Aspartate 221 of thymidylate synthase is involved in folate cofactor binding and in catalysis

Structural studies indicate that Asp 221 of Lactobacillus casei thymidylate synthase forms a hydrogen bond network with the 2-amino and 3-imino groups of the folate [Matthews, D, A. (1990) J. Mol. Biol. 214, 937-948; Finer-Moore, J, S. (1990) Biochemistry 29, 6977-6986] that has been proposed to participate in catalysis. We prepared a complete replacement set of 19 mutants at position 221 of L. casei thymidylate synthase. Of these, the only one with sufficient activity to complement growth of a thymidylate synthase-deficient host was the Cys mutant. To further elucidate the function of the Asp 221 side chain, seven thymidylate synthase 221 mutants were studied in detail with regard to catalysis of dTMP formation and of thymidylate synthase partial reactions. Most of the mutants bound the nucleotide substrate dUMP with only moderate loss of binding affinity, indicating that the Asp side chain does not contribute to dUMP binding, Most of the mutants catalyzed the cofactor-independent dehalogenation of 5-bromodUMP; hence, the Asp side chain of TS is not essential for addition of the catalytic Cys residue to the nucleotide substrate. Mutants showed decreased affinity for the folate cofactor, but those with side chains capable of hydrogen bond formation were less severely affected.

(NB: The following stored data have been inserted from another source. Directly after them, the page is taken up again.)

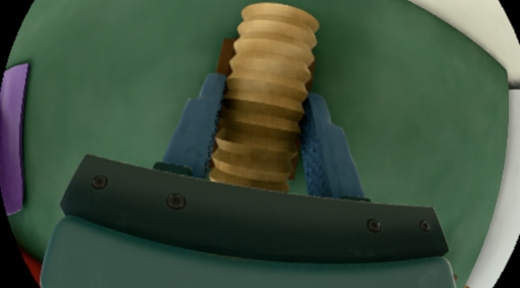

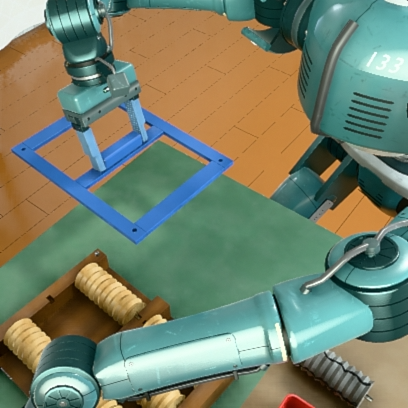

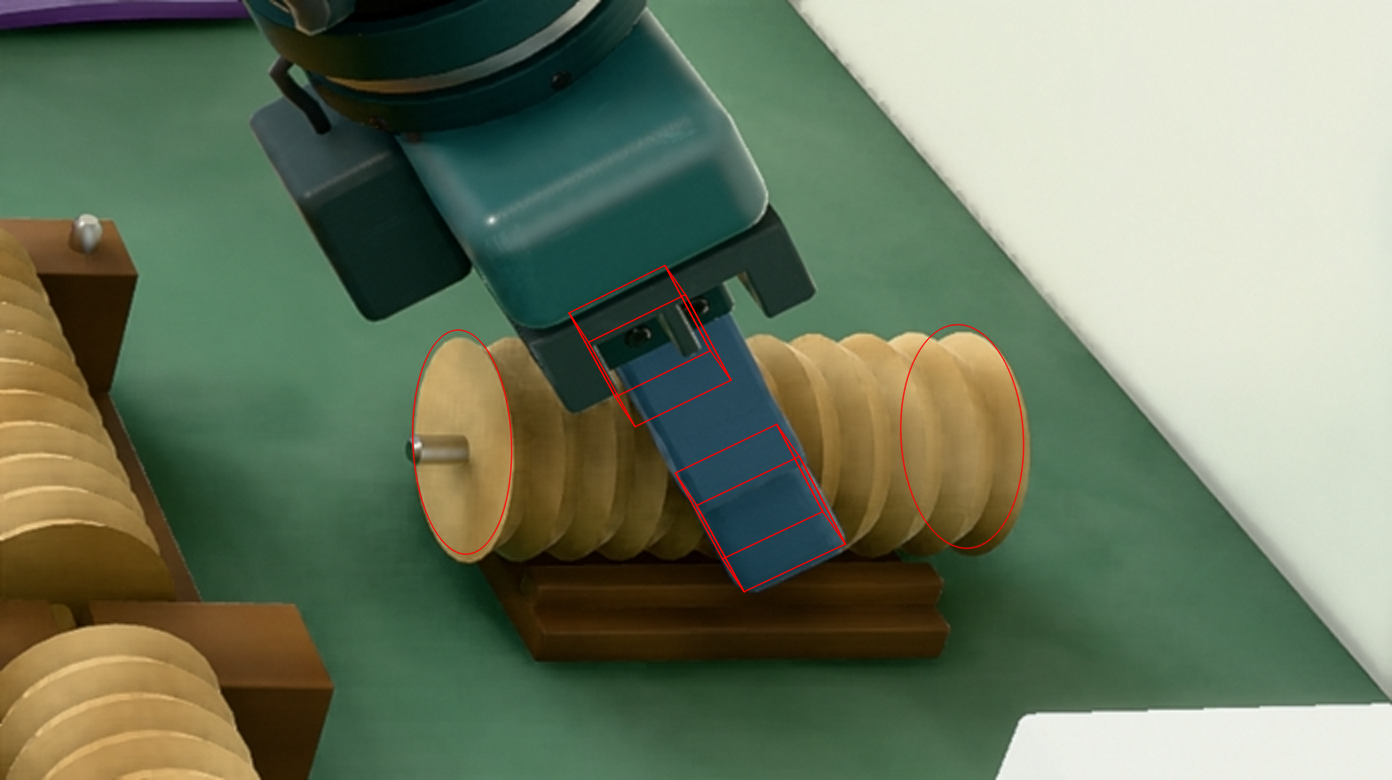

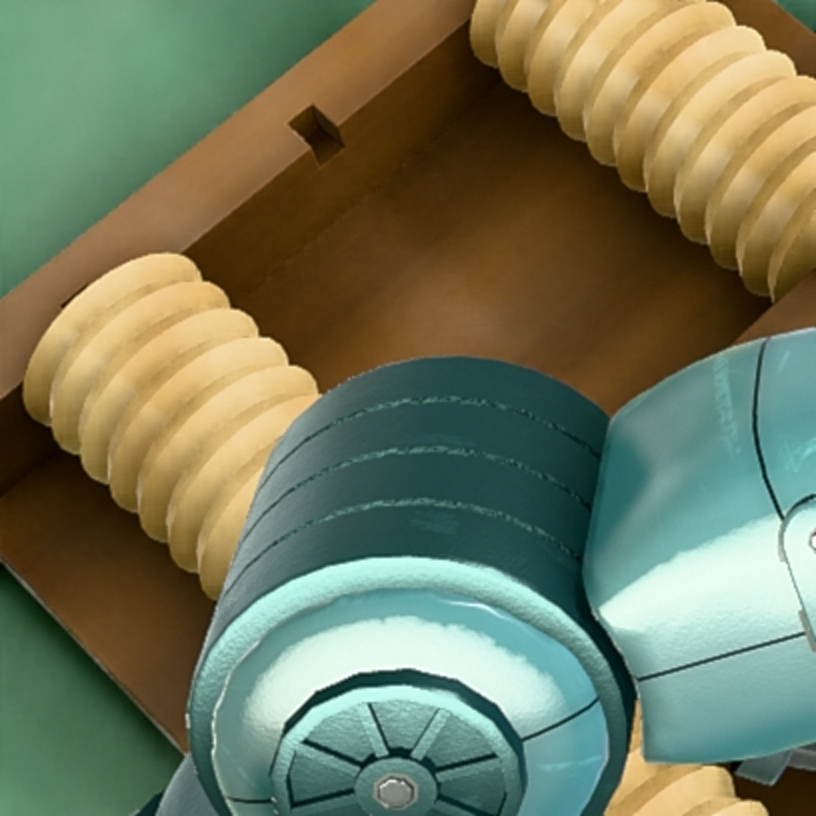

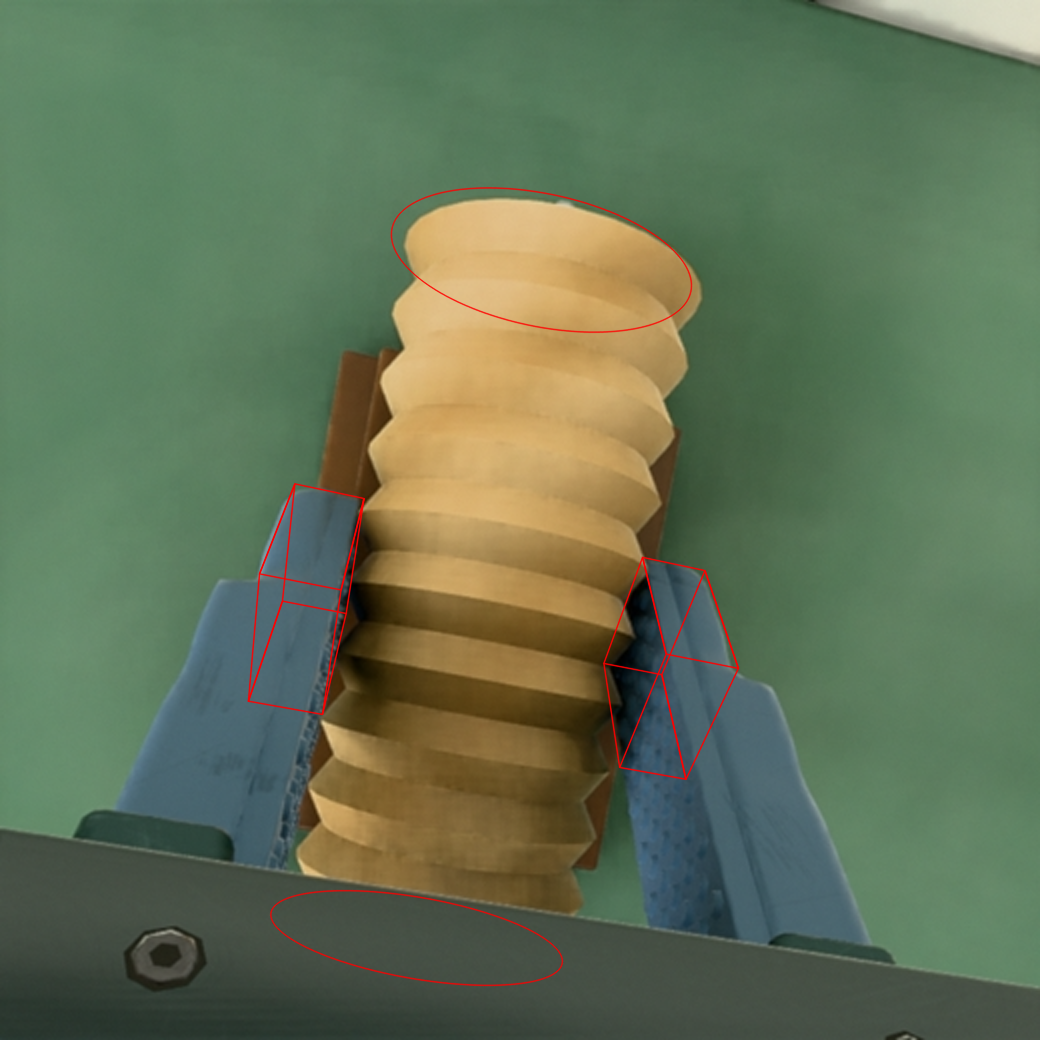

Some of the mutants were capable of forming covalent thymidylate synthase-5-fluorodUMP - methylenetetrahydrofolate complex; hence, the Asp side chain is not essential for steps leading to the covalent complex. We conclude that the hydrogen bond network between Asp 221 and the folate cofactor contributes to cofactor binding and a catalytic step after formation of the covalent ternary complex intermediate.